At the moment, it is Istanbul. It has this extraordinary history, which is still visible and an unbelievably useful energy. You get the sense that Istanbul is very ambitious and is embracing modernity, but without trashing its remarkable heritage. They recognise the value of their architecture, even some more recent late 19th buildings, and look to repurpose these in ways that keep the integrity of the original structure. We are working on an innovative hotel and residential project in Istanbul’s Bomonti district currently, but in truth I don’t need an excuse to spend time in the city.
The House Residence Bomonti Istanbul.
Another place I like to spend time is Tokyo, where we are currently working on a large mixed-use scheme. The Japanese understand the principles and values of design and their capability for building it probably best in the world, which makes it an exciting place to work.

I encourage our designers to spend time in the cities in which they are working, and not just fly in and out. They need to understand our clients’ reference points, so that they can create better designs themselves, which have a real sense of ‘place’.
Where do you live, and tell us about your weekends?

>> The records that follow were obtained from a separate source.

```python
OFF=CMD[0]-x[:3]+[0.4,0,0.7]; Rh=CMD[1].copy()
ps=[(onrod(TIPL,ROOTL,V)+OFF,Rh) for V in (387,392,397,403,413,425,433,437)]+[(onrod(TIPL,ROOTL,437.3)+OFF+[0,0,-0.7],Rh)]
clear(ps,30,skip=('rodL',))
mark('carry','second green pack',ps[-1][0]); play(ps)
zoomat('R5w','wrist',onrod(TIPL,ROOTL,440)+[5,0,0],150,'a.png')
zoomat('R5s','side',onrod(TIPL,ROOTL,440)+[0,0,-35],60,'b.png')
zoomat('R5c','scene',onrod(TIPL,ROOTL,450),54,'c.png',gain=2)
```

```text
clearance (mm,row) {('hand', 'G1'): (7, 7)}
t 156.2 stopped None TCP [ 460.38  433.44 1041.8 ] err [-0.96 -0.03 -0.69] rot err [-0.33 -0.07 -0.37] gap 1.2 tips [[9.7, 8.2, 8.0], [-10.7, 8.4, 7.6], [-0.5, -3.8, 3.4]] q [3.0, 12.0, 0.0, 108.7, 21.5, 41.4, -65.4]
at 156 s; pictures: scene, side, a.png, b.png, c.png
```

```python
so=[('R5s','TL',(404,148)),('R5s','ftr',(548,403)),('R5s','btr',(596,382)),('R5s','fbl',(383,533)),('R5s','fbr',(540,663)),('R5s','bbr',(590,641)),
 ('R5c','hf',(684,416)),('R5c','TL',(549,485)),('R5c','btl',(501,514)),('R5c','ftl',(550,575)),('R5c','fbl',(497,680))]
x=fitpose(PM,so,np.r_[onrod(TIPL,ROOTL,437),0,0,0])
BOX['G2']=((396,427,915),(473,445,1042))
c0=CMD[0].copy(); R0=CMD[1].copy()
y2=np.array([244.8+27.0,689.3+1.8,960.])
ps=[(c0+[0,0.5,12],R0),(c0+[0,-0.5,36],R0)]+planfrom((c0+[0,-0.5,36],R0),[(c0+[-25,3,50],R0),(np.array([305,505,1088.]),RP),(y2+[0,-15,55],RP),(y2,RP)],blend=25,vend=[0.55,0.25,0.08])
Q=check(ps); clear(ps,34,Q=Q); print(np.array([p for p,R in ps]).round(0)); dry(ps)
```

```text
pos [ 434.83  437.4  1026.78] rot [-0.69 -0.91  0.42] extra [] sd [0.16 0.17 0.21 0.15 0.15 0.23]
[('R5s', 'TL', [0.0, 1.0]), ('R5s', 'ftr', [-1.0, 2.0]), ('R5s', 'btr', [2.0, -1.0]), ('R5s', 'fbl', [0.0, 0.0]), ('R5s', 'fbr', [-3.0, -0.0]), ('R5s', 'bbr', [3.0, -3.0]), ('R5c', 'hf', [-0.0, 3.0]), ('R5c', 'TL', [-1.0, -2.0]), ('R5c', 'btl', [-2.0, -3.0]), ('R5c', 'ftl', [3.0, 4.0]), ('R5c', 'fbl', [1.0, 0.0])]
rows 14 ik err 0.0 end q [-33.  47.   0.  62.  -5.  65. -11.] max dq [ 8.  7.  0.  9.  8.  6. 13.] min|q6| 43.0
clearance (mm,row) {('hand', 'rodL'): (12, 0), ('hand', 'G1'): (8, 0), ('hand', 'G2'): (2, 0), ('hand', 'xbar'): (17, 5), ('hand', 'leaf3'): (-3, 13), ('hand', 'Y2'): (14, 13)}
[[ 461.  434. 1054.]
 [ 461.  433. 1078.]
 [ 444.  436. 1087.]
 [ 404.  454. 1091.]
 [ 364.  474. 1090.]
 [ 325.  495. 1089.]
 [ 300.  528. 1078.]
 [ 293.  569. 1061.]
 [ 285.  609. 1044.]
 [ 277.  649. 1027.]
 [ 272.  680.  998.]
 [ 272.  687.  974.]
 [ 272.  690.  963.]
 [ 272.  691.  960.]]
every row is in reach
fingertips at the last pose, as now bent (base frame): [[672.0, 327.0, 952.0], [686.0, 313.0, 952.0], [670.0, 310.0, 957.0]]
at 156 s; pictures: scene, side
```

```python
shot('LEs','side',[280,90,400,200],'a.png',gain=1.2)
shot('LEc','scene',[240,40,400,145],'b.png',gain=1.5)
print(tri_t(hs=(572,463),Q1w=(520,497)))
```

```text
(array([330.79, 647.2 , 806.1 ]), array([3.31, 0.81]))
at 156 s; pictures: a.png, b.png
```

I live in the south-east of London, in Peckham, an area which is changing rapidly. I live in London, a city I appreciate more and more. It has so many layers to it so it is endlessly stimulating and keeps you young! My wife has her studio there and it is a creative, lively community. It is also easy to get from Peckham to the Kent countryside, where I ride our two horses with my daughter (I have two young daughters) regularly at weekends and even during the week. It is also an easy journey to the design studio next to The Design Museum on London’s South Bank.
Favourite designer?

My favourite designer is the Japanese architect Kengo Kuma. I love his clarity of thought and crispness. He is a very articulate architect.
Installation for the Royal Academy of Arts by Kengo Kuma exploring scents.
Favourite drink?

Whiskey sours. It is such an international drink and when I am travelling I am likely to judge a hotel bar or restaurant by the quality of its whiskey sour. The best whiskey sour in London is found at Quo Vadis in Soho, coincidentally one of my favourite restaurants. It has a great atmosphere, in the heart of Soho and is also high end. Clients love it.
Visit Quo Vadis in Soho for a fantastic whiskey sour.
What do you have lined up for the future?

We are in talks to work on the conversion of another 1960s Brutalist building in Central London, and also about to start a project in Poland. I want Conran and Partners to maintain this international approach to architecture and design, as we feel this international outlook enriches all our work – even those projects we work on in the UK. The Far East continues to be a strong market for us, and we are interior designers for two new Park Hyatt Hotel’s in Jakarta and Auckland, New Zealand.

This year we are going to start looking at building momentum again in the North American market, including Canada and perhaps Mexico. We are always very specific about where we want to work…and about the places that stimulate us. We would like to experience working in some of the great cities of the USA including New York, Los Angeles and Chicago. We have some Asian developer clients who are also looking to extend their reach, and widen their portfolio in these geographical areas, so we can bring our broader-base of international experience to help them to do this.